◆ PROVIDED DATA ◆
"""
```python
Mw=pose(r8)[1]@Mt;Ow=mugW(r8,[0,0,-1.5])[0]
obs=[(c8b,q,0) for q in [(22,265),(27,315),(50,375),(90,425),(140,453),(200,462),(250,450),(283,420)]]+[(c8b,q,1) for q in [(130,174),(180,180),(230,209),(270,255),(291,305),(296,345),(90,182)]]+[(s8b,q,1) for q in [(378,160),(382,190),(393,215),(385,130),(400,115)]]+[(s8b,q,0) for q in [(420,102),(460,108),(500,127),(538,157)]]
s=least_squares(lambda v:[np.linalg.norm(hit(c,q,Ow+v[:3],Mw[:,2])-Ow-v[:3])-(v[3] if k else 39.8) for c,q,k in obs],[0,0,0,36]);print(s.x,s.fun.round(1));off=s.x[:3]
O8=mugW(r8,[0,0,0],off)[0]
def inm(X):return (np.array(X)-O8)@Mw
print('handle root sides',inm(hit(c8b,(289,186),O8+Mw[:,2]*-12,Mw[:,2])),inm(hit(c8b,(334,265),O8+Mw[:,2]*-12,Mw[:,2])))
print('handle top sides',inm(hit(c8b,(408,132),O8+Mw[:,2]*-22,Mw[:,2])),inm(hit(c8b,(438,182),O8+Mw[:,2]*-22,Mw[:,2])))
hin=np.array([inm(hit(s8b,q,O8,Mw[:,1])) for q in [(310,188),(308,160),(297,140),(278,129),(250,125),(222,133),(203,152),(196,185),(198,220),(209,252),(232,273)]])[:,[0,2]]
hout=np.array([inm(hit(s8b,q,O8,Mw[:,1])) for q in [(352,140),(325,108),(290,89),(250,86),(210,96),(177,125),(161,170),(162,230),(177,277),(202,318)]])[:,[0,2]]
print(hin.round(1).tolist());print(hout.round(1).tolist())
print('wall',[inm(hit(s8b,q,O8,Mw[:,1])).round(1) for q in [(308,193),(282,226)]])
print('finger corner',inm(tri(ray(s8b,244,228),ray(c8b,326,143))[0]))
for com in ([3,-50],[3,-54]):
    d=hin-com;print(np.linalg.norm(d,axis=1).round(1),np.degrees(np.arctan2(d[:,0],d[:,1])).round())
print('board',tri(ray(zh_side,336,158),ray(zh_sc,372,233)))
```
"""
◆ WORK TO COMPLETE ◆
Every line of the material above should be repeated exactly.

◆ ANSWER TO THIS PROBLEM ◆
```python
Mw=pose(r8)[1]@Mt;Ow=mugW(r8,[0,0,-1.5])[0]
obs=[(c8b,q,0) for q in [(22,265),(27,315),(50,375),(90,425),(140,453),(200,462),(250,450),(283,420)]]+[(c8b,q,1) for q in [(130,174),(180,180),(230,209),(270,255),(291,305),(296,345),(90,182)]]+[(s8b,q,1) for q in [(378,160),(382,190),(393,215),(385,130),(400,115)]]+[(s8b,q,0) for q in [(420,102),(460,108),(500,127),(538,157)]]
s=least_squares(lambda v:[np.linalg.norm(hit(c,q,Ow+v[:3],Mw[:,2])-Ow-v[:3])-(v[3] if k else 39.8) for c,q,k in obs],[0,0,0,36]);print(s.x,s.fun.round(1));off=s.x[:3]
O8=mugW(r8,[0,0,0],off)[0]
def inm(X):return (np.array(X)-O8)@Mw
print('handle root sides',inm(hit(c8b,(289,186),O8+Mw[:,2]*-12,Mw[:,2])),inm(hit(c8b,(334,265),O8+Mw[:,2]*-12,Mw[:,2])))
print('handle top sides',inm(hit(c8b,(408,132),O8+Mw[:,2]*-22,Mw[:,2])),inm(hit(c8b,(438,182),O8+Mw[:,2]*-22,Mw[:,2])))
hin=np.array([inm(hit(s8b,q,O8,Mw[:,1])) for q in [(310,188),(308,160),(297,140),(278,129),(250,125),(222,133),(203,152),(196,185),(198,220),(209,252),(232,273)]])[:,[0,2]]
hout=np.array([inm(hit(s8b,q,O8,Mw[:,1])) for q in [(352,140),(325,108),(290,89),(250,86),(210,96),(177,125),(161,170),(162,230),(177,277),(202,318)]])[:,[0,2]]
print(hin.round(1).tolist());print(hout.round(1).tolist())
print('wall',[inm(hit(s8b,q,O8,Mw[:,1])).round(1) for q in [(308,193),(282,226)]])
print('finger corner',inm(tri(ray(s8b,244,228),ray(c8b,326,143))[0]))
for com in ([3,-50],[3,-54]):
    d=hin-com;print(np.linalg.norm(d,axis=1).round(1),np.degrees(np.arctan2(d[:,0],d[:,1])).round())
print('board',tri(ray(zh_side,336,158),ray(zh_sc,372,233)))
```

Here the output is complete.